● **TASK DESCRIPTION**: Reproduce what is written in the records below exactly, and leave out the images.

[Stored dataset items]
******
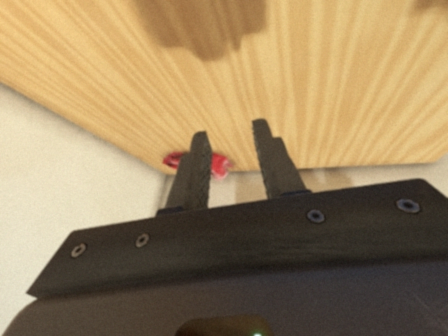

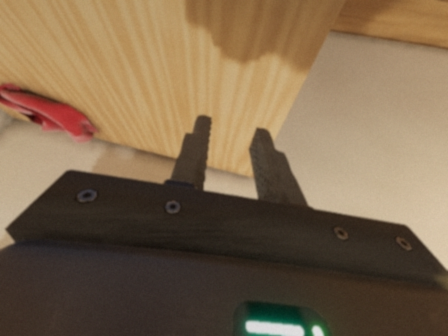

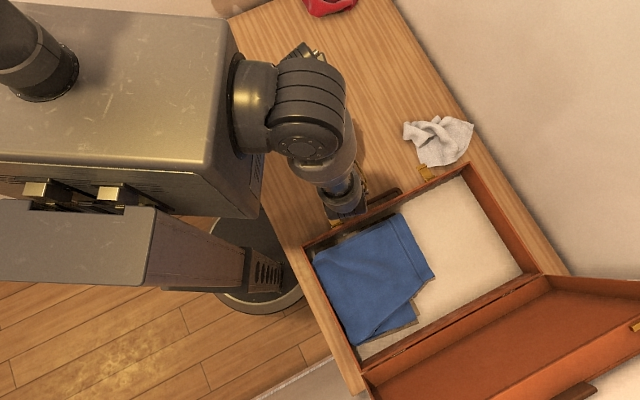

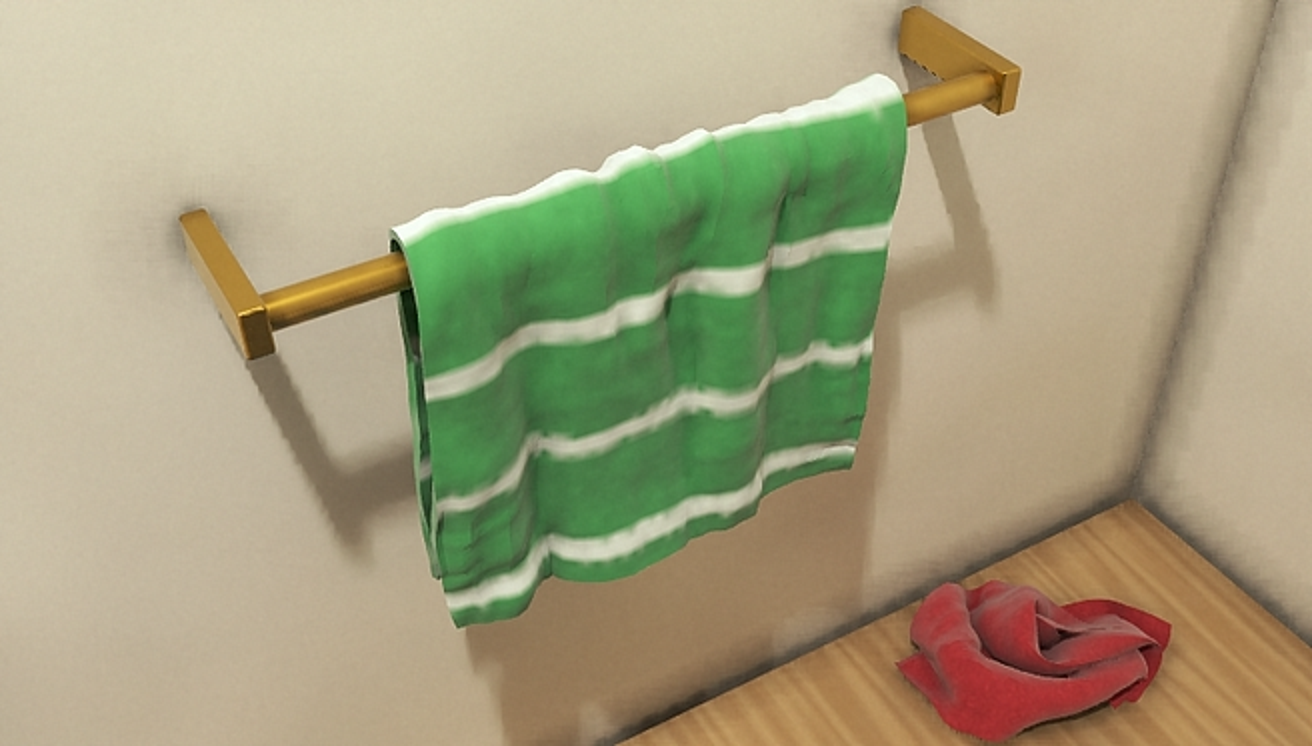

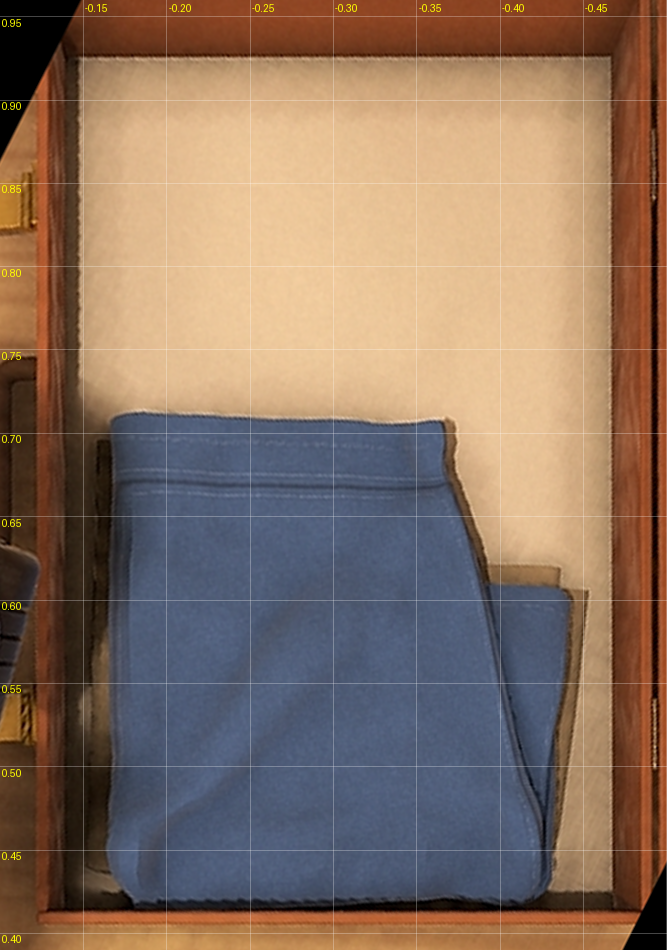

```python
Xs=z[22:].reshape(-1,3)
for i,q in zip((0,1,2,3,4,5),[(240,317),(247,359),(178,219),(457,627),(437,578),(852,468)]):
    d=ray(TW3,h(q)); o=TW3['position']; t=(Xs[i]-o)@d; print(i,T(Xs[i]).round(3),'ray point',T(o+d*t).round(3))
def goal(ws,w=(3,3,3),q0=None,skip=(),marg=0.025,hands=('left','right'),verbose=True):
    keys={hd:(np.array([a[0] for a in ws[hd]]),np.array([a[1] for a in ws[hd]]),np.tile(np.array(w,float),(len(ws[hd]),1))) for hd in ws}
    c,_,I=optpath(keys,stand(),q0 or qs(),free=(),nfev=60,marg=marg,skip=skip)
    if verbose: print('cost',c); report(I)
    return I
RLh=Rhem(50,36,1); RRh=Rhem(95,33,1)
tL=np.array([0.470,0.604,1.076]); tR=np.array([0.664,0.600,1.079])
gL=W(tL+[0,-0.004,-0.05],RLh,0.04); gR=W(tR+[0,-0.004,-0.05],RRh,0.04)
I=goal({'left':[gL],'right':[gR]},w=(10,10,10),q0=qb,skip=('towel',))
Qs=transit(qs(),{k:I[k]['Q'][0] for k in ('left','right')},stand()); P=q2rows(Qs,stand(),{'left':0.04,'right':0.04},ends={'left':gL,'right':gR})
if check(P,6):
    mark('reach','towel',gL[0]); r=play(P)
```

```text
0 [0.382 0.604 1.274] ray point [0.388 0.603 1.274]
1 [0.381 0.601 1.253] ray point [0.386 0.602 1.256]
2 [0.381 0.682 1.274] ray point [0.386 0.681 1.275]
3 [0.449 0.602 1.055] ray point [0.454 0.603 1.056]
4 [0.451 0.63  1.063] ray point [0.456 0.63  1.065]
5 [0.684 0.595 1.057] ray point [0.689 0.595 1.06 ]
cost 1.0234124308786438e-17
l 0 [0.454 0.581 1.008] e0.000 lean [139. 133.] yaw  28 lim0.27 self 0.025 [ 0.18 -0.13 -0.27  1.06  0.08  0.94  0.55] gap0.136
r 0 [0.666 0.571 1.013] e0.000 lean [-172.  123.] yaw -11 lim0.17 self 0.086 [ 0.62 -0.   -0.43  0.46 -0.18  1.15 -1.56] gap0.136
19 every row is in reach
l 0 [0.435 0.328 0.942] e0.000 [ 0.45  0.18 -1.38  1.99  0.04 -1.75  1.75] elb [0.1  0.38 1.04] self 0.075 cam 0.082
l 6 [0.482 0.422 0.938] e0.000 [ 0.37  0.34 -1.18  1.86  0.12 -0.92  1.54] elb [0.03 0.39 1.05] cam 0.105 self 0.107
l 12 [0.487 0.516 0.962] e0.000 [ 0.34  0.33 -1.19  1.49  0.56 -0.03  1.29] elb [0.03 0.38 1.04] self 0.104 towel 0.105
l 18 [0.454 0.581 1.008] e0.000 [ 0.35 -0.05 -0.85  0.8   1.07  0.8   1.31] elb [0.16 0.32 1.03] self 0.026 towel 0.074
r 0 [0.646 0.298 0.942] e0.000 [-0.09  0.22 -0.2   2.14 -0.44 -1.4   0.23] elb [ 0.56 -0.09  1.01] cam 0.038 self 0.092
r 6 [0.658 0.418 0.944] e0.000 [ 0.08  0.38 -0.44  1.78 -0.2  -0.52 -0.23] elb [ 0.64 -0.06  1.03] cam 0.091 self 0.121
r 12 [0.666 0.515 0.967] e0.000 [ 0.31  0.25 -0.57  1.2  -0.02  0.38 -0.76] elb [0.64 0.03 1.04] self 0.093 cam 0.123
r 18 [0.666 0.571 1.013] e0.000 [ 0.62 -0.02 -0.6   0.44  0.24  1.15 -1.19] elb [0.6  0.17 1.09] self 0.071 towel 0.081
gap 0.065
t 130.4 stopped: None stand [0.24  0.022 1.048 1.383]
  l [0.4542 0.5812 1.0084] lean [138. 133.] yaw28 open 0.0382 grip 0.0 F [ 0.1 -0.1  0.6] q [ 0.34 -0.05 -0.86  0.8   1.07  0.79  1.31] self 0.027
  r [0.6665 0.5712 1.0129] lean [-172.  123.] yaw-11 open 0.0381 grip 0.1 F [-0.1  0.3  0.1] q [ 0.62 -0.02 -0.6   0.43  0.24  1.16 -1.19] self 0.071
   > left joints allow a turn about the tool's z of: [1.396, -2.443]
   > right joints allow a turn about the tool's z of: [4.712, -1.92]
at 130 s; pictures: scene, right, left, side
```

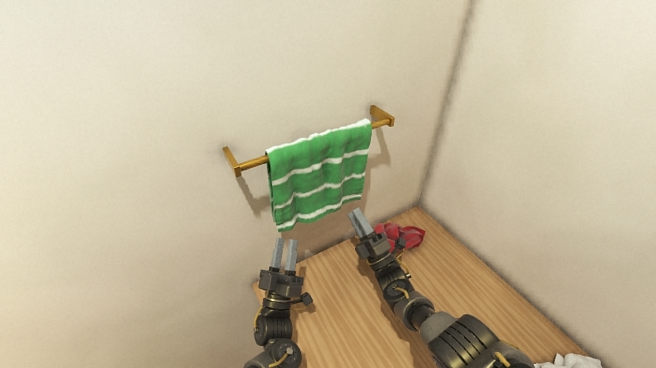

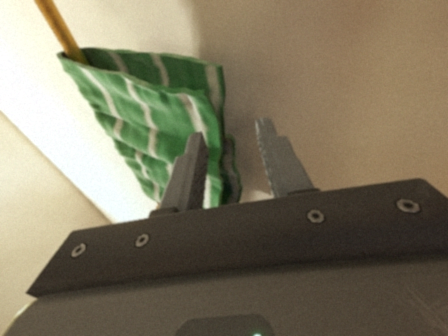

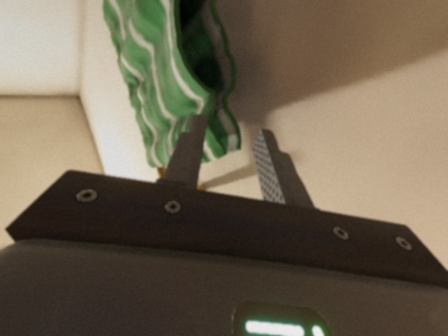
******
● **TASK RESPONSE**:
```python
Xs=z[22:].reshape(-1,3)
for i,q in zip((0,1,2,3,4,5),[(240,317),(247,359),(178,219),(457,627),(437,578),(852,468)]):
    d=ray(TW3,h(q)); o=TW3['position']; t=(Xs[i]-o)@d; print(i,T(Xs[i]).round(3),'ray point',T(o+d*t).round(3))
def goal(ws,w=(3,3,3),q0=None,skip=(),marg=0.025,hands=('left','right'),verbose=True):
    keys={hd:(np.array([a[0] for a in ws[hd]]),np.array([a[1] for a in ws[hd]]),np.tile(np.array(w,float),(len(ws[hd]),1))) for hd in ws}
    c,_,I=optpath(keys,stand(),q0 or qs(),free=(),nfev=60,marg=marg,skip=skip)
    if verbose: print('cost',c); report(I)
    return I
RLh=Rhem(50,36,1); RRh=Rhem(95,33,1)
tL=np.array([0.470,0.604,1.076]); tR=np.array([0.664,0.600,1.079])
gL=W(tL+[0,-0.004,-0.05],RLh,0.04); gR=W(tR+[0,-0.004,-0.05],RRh,0.04)
I=goal({'left':[gL],'right':[gR]},w=(10,10,10),q0=qb,skip=('towel',))
Qs=transit(qs(),{k:I[k]['Q'][0] for k in ('left','right')},stand()); P=q2rows(Qs,stand(),{'left':0.04,'right':0.04},ends={'left':gL,'right':gR})
if check(P,6):
    mark('reach','towel',gL[0]); r=play(P)
```

```text
0 [0.382 0.604 1.274] ray point [0.388 0.603 1.274]
1 [0.381 0.601 1.253] ray point [0.386 0.602 1.256]
2 [0.381 0.682 1.274] ray point [0.386 0.681 1.275]
3 [0.449 0.602 1.055] ray point [0.454 0.603 1.056]
4 [0.451 0.63  1.063] ray point [0.456 0.63  1.065]
5 [0.684 0.595 1.057] ray point [0.689 0.595 1.06 ]
cost 1.0234124308786438e-17
l 0 [0.454 0.581 1.008] e0.000 lean [139. 133.] yaw  28 lim0.27 self 0.025 [ 0.18 -0.13 -0.27  1.06  0.08  0.94  0.55] gap0.136
r 0 [0.666 0.571 1.013] e0.000 lean [-172.  123.] yaw -11 lim0.17 self 0.086 [ 0.62 -0.   -0.43  0.46 -0.18  1.15 -1.56] gap0.136
19 every row is in reach
l 0 [0.435 0.328 0.942] e0.000 [ 0.45  0.18 -1.38  1.99  0.04 -1.75  1.75] elb [0.1  0.38 1.04] self 0.075 cam 0.082
l 6 [0.482 0.422 0.938] e0.000 [ 0.37  0.34 -1.18  1.86  0.12 -0.92  1.54] elb [0.03 0.39 1.05] cam 0.105 self 0.107
l 12 [0.487 0.516 0.962] e0.000 [ 0.34  0.33 -1.19  1.49  0.56 -0.03  1.29] elb [0.03 0.38 1.04] self 0.104 towel 0.105
l 18 [0.454 0.581 1.008] e0.000 [ 0.35 -0.05 -0.85  0.8   1.07  0.8   1.31] elb [0.16 0.32 1.03] self 0.026 towel 0.074
r 0 [0.646 0.298 0.942] e0.000 [-0.09  0.22 -0.2   2.14 -0.44 -1.4   0.23] elb [ 0.56 -0.09  1.01] cam 0.038 self 0.092
r 6 [0.658 0.418 0.944] e0.000 [ 0.08  0.38 -0.44  1.78 -0.2  -0.52 -0.23] elb [ 0.64 -0.06  1.03] cam 0.091 self 0.121
r 12 [0.666 0.515 0.967] e0.000 [ 0.31  0.25 -0.57  1.2  -0.02  0.38 -0.76] elb [0.64 0.03 1.04] self 0.093 cam 0.123
r 18 [0.666 0.571 1.013] e0.000 [ 0.62 -0.02 -0.6   0.44  0.24  1.15 -1.19] elb [0.6  0.17 1.09] self 0.071 towel 0.081
gap 0.065
t 130.4 stopped: None stand [0.24  0.022 1.048 1.383]
  l [0.4542 0.5812 1.0084] lean [138. 133.] yaw28 open 0.0382 grip 0.0 F [ 0.1 -0.1  0.6] q [ 0.34 -0.05 -0.86  0.8   1.07  0.79  1.31] self 0.027
  r [0.6665 0.5712 1.0129] lean [-172.  123.] yaw-11 open 0.0381 grip 0.1 F [-0.1  0.3  0.1] q [ 0.62 -0.02 -0.6   0.43  0.24  1.16 -1.19] self 0.071
   > left joints allow a turn about the tool's z of: [1.396, -2.443]
   > right joints allow a turn about the tool's z of: [4.712, -1.92]
at 130 s; pictures: scene, right, left, side
```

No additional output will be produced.